WAITING IS NOT EASY!

From the Elephant & Piggie series

Gerald the elephant learns a truth familiar to every preschooler—heck, every human: “Waiting is not easy!”

When Piggie cartwheels up to Gerald announcing that she has a surprise for him, Gerald is less than pleased to learn that the “surprise is a surprise.” Gerald pumps Piggie for information (it’s big, it’s pretty, and they can share it), but Piggie holds fast on this basic principle: Gerald will have to wait. Gerald lets out an almighty “GROAN!” Variations on this basic exchange occur throughout the day; Gerald pleads, Piggie insists they must wait; Gerald groans.
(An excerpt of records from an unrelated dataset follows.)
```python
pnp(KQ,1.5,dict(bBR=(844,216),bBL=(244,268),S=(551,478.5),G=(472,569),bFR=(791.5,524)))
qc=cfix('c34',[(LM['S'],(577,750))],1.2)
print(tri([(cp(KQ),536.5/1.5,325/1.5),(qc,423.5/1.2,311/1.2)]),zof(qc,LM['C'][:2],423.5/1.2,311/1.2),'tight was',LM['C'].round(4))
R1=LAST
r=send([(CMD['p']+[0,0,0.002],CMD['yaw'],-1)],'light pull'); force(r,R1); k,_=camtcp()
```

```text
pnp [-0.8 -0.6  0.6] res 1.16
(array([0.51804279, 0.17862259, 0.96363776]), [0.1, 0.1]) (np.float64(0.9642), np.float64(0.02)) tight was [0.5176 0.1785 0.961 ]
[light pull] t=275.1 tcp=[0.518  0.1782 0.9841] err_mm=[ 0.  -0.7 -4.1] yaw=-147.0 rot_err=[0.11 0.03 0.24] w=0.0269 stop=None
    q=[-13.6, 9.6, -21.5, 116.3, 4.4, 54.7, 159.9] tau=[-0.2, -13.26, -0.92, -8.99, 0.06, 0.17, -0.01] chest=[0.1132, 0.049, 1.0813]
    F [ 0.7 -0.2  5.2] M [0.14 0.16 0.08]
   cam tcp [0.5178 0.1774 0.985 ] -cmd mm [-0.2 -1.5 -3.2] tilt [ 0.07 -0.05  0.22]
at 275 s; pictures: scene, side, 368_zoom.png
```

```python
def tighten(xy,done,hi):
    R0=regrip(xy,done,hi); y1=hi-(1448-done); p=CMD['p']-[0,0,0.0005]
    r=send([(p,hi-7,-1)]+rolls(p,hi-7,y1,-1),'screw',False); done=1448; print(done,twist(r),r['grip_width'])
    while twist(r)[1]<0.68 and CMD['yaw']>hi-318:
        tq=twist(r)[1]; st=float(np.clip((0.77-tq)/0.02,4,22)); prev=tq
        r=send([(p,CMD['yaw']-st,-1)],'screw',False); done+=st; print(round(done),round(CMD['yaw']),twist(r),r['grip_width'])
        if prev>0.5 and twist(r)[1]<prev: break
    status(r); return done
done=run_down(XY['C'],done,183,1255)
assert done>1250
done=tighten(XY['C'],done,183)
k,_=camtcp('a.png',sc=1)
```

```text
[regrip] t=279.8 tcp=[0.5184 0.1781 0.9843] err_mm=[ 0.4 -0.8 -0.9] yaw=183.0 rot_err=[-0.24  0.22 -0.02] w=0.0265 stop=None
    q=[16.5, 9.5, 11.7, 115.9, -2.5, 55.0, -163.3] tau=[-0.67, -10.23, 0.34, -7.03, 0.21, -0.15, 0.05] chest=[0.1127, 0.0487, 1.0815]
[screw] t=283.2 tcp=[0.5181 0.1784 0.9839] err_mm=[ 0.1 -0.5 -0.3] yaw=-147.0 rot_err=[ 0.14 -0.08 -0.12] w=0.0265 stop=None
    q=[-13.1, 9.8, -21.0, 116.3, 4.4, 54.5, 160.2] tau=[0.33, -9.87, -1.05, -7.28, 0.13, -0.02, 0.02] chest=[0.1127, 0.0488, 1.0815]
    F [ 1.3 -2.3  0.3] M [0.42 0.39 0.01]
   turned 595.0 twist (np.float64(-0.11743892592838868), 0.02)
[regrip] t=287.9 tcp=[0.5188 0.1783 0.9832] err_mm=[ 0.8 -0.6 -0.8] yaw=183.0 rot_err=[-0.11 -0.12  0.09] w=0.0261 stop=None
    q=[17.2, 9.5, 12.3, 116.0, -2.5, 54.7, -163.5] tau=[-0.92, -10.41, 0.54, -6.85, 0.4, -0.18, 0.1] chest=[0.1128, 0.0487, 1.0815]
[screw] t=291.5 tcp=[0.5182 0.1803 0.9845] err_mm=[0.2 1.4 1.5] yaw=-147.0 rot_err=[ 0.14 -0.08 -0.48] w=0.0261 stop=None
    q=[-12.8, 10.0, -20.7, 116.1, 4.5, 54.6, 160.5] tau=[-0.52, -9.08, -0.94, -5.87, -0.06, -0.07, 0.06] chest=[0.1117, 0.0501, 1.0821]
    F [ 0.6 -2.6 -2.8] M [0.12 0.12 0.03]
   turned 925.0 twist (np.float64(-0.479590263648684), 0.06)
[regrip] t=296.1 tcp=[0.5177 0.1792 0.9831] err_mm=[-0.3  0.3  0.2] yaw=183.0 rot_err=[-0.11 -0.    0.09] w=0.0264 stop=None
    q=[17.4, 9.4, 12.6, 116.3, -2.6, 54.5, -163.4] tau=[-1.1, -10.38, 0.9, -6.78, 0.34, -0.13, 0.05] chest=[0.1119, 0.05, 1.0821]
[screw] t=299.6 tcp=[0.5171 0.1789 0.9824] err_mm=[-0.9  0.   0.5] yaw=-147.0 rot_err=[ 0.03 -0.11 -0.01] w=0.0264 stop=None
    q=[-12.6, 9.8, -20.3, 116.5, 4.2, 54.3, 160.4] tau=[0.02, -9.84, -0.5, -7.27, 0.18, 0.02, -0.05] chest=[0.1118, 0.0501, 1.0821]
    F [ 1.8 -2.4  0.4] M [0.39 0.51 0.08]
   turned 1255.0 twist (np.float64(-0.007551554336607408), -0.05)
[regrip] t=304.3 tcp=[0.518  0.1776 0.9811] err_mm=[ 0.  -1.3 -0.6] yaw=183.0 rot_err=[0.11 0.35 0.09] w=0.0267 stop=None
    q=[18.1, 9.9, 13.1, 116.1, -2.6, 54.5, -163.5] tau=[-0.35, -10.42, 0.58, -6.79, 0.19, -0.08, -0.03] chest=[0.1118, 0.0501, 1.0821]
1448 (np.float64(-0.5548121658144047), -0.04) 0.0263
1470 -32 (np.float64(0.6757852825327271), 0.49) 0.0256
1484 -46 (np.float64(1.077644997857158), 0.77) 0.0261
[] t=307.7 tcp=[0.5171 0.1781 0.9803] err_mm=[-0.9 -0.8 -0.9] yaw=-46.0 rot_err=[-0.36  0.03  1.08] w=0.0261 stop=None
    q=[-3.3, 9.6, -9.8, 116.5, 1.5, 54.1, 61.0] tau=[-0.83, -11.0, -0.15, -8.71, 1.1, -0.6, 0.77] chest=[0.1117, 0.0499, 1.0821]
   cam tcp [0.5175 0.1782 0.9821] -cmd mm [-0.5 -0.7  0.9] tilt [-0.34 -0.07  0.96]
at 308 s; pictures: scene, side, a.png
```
As the day turns to twilight (signaled by the backgrounds that darken from mauve to gray to charcoal), Gerald gets grumpy. “WE HAVE WASTED THE WHOLE DAY!…And for WHAT!?” Piggie then gestures up to the Milky Way, which an awed Gerald acknowledges “was worth the wait.” Willems relies even more than usual on the slightest of changes in posture, layout and typography, as two waiting figures can’t help but be pretty static. At one point, Piggie assumes the lotus position, infuriating Gerald. Most amusingly, Gerald’s elephantine groans assume weighty physicality in spread-filling speech bubbles that knock Piggie to the ground. And the spectacular, photo-collaged images of the Milky Way that dwarf the two friends makes it clear that it was indeed worth the wait.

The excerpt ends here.